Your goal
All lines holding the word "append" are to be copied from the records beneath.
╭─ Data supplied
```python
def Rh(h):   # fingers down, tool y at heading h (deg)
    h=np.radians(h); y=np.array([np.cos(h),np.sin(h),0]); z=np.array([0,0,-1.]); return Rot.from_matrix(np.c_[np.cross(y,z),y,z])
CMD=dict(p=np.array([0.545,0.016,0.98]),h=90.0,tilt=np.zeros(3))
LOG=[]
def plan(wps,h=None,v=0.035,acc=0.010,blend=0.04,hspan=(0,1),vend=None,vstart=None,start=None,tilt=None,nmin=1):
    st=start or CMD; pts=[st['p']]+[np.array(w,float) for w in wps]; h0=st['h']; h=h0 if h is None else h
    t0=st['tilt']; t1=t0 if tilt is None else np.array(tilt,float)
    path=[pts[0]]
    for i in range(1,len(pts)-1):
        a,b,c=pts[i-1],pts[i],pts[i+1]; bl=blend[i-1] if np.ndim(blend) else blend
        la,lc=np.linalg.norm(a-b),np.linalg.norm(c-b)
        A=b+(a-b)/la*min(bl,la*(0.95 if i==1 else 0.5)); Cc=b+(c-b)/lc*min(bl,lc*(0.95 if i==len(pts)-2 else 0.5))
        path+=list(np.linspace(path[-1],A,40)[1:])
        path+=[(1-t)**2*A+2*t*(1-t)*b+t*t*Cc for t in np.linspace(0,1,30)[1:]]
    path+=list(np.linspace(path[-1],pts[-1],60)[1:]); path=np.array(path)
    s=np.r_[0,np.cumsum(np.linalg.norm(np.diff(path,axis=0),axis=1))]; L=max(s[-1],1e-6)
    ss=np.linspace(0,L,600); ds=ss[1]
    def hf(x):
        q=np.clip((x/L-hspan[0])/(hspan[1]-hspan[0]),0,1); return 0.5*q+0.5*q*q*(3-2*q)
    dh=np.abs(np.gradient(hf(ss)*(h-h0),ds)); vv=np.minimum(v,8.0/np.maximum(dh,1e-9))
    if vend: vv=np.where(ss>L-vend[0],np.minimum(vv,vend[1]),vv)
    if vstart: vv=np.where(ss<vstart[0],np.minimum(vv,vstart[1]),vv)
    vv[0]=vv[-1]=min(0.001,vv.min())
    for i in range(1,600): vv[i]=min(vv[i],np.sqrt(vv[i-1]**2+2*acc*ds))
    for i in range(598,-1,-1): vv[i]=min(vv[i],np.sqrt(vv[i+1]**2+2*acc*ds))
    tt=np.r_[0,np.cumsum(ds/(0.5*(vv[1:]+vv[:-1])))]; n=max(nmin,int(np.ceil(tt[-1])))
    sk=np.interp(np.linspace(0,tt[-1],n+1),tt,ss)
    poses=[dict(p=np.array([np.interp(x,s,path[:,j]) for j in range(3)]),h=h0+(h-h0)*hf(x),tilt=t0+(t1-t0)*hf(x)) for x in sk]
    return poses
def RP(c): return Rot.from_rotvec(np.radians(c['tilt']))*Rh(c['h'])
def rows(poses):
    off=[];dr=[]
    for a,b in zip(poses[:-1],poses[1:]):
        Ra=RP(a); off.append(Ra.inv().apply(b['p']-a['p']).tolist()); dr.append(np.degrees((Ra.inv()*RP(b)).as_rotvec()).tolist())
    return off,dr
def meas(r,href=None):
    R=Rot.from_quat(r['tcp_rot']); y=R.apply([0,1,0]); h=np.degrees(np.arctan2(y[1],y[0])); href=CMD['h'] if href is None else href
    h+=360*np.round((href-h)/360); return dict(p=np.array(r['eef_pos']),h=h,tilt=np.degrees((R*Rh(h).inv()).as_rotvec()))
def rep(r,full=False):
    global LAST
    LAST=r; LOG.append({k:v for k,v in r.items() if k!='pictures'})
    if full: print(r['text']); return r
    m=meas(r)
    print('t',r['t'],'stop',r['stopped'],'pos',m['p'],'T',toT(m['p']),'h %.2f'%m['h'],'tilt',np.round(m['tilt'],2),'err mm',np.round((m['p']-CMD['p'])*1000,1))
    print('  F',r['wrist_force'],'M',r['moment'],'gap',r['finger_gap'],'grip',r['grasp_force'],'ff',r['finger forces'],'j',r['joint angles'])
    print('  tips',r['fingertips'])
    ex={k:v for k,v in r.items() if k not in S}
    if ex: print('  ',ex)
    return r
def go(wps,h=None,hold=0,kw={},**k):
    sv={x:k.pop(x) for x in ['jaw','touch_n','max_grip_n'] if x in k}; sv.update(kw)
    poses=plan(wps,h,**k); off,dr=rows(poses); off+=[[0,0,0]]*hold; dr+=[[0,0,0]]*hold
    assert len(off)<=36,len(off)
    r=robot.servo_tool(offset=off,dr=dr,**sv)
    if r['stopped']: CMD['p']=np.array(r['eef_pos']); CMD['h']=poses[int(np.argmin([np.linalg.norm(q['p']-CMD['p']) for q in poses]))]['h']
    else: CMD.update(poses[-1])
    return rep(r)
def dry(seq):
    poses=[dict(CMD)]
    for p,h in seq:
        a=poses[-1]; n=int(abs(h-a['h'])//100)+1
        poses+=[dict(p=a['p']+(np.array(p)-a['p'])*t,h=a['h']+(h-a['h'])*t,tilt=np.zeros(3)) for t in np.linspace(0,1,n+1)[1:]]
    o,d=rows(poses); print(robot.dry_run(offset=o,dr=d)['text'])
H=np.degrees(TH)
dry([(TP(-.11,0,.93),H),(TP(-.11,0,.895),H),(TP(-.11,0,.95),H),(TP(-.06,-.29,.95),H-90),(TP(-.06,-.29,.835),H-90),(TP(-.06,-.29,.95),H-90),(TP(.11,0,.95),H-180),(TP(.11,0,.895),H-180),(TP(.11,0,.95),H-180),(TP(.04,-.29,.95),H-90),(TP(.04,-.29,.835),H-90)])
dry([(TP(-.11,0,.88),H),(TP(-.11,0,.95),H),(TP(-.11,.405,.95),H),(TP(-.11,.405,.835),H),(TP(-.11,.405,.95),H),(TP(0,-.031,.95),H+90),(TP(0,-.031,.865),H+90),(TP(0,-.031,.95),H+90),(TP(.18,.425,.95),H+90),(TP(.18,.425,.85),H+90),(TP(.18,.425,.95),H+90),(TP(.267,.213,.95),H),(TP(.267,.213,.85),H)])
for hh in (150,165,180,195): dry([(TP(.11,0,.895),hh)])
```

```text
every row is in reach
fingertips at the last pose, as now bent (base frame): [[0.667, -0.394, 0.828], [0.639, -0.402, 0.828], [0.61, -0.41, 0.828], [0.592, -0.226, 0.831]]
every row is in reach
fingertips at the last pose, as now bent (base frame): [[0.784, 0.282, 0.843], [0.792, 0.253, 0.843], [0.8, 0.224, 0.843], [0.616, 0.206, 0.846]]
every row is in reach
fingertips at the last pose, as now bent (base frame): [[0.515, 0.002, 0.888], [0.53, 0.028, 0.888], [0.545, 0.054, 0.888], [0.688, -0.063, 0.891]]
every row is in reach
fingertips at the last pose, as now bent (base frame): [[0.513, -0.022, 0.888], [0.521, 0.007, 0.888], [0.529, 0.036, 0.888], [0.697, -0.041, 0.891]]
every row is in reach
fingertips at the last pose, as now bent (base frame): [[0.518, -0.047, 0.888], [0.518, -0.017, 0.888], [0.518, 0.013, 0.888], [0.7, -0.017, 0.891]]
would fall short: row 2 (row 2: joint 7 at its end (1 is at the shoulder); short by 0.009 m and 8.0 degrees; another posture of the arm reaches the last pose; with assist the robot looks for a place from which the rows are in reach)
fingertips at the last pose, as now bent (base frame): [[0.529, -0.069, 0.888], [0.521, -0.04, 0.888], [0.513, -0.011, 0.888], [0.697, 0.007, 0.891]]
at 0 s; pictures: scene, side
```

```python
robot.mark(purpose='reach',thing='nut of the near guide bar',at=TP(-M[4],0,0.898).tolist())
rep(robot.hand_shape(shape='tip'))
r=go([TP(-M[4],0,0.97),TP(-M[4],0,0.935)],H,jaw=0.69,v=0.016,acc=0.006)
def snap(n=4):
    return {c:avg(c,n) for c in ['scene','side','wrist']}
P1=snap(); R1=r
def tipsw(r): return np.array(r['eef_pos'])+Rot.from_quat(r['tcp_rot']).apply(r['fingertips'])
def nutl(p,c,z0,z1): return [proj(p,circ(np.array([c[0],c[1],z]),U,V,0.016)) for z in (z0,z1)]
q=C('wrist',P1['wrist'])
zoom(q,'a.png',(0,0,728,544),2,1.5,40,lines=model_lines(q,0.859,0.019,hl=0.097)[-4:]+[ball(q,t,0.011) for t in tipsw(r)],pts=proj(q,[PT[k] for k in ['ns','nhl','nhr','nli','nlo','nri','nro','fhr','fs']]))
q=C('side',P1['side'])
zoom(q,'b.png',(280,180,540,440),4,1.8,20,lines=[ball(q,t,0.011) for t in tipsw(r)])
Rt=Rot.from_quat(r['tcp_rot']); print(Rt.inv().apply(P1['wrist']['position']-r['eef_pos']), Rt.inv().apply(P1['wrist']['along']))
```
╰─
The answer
        Ra=RP(a); off.append(Ra.inv().apply(b['p']-a['p']).tolist()); dr.append(np.degrees((Ra.inv()*RP(b)).as_rotvec()).tolist())
    LAST=r; LOG.append({k:v for k,v in r.items() if k!='pictures'})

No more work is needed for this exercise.